My topic is gardening. Adam’s first job was that of a gardener. Jesus was a carpenter, later a traveling preacher, but he was mistaken once for a gardener. It was Easter and one account has Mary Magdalene coming to minister to the dead body of her teacher, preacher, Lord (some speculate they were even closer.) Probably at least partly because her eyes were filled with tears coming across a risen walking talking Jesus she mistook him for the gardener and ask him where they had placed the body of the crucified Jesus. If Gomer Pyle had been re-enacting this scene I am sure he would have had to have thrown in a, “Surprise, Surprise.”

Before the arrest, trials, and crucifixion Jesus had prayed in a garden. Hang out in gardens often enough and someone is bound to mistake you for a gardener. I have had I suppose enough fun with the gardener thing.
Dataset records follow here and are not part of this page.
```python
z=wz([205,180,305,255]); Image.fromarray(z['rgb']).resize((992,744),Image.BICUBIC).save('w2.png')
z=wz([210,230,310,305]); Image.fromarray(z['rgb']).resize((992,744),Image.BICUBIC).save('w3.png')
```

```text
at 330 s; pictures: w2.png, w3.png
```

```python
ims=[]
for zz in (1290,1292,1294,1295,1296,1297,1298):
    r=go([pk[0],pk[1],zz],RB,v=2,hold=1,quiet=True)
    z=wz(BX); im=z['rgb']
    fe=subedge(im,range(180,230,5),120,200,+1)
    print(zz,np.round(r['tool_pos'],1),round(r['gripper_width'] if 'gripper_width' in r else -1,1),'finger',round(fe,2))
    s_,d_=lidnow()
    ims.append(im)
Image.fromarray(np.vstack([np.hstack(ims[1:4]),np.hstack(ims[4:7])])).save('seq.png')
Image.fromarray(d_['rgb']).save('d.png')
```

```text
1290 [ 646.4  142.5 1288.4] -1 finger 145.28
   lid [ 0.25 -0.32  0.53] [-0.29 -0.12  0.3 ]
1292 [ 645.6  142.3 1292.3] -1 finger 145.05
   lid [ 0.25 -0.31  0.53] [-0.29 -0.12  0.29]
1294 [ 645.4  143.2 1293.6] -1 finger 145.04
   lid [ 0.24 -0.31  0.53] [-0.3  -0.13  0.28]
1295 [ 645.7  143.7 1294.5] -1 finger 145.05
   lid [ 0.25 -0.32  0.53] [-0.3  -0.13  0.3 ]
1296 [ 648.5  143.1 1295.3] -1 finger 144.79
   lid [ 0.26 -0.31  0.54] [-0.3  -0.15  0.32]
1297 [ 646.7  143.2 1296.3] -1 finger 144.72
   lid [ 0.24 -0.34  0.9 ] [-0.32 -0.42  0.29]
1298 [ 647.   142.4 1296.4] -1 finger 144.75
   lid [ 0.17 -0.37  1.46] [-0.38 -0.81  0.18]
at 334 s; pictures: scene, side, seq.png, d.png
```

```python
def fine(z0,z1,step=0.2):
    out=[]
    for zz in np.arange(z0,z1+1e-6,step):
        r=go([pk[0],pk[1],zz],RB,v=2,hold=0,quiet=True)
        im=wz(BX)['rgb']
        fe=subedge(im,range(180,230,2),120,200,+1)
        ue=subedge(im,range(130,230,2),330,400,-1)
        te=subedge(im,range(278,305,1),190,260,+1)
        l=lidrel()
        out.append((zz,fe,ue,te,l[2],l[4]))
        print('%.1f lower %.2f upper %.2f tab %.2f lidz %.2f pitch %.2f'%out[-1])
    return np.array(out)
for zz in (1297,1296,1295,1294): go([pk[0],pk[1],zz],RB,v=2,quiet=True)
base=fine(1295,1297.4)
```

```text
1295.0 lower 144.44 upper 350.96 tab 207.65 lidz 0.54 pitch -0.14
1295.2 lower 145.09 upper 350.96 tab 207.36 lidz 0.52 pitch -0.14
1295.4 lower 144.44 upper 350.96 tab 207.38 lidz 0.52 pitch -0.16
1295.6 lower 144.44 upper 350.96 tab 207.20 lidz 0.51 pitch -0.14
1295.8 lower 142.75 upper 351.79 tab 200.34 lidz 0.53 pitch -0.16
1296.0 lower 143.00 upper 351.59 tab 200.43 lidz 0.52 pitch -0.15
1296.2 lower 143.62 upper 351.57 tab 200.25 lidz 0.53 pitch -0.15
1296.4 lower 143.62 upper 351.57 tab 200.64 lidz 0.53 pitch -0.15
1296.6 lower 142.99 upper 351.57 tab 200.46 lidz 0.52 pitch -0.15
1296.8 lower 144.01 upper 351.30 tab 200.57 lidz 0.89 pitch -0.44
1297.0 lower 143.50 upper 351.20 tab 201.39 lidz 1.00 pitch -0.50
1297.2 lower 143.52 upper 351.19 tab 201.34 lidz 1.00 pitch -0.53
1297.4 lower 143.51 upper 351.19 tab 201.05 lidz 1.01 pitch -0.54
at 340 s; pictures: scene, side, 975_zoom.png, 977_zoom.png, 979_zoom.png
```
I would like to share the lyrics to one of the most beautiful songs about a garden that I have ever heard. I wish I could sing it for you and I will sometime if you will sit still for it. It goes like this:

“I come to the garden alone
While the dew is still on the roses
And the sound I hear falling on my ear
The Son of God discloses.

And He walks with me, and he talks with me, and He tells me I am His own
And the joy we share as we tarry there
None other has ever known.”

Who among us does not dream of being loved like that? It is no dream. We are. Just visit a garden near you, open your heart and ears and listen and you will hear the sweetest voice in the wide world saying, “You are my garden. I planted you. I tended you. I coaxed every beautiful blossom. You are mine, nobody ever has or ever could love you as much as I do.”

Or words to that effect. The fact that we all desire to be loved like that is in itself a clear indication that we are for “eye has not seen, nor ear heard, neither has in entered into the heart of man the things that God has prepared for them that love Him.” And how could we not if we really knew how tenderly and deeply we are loved?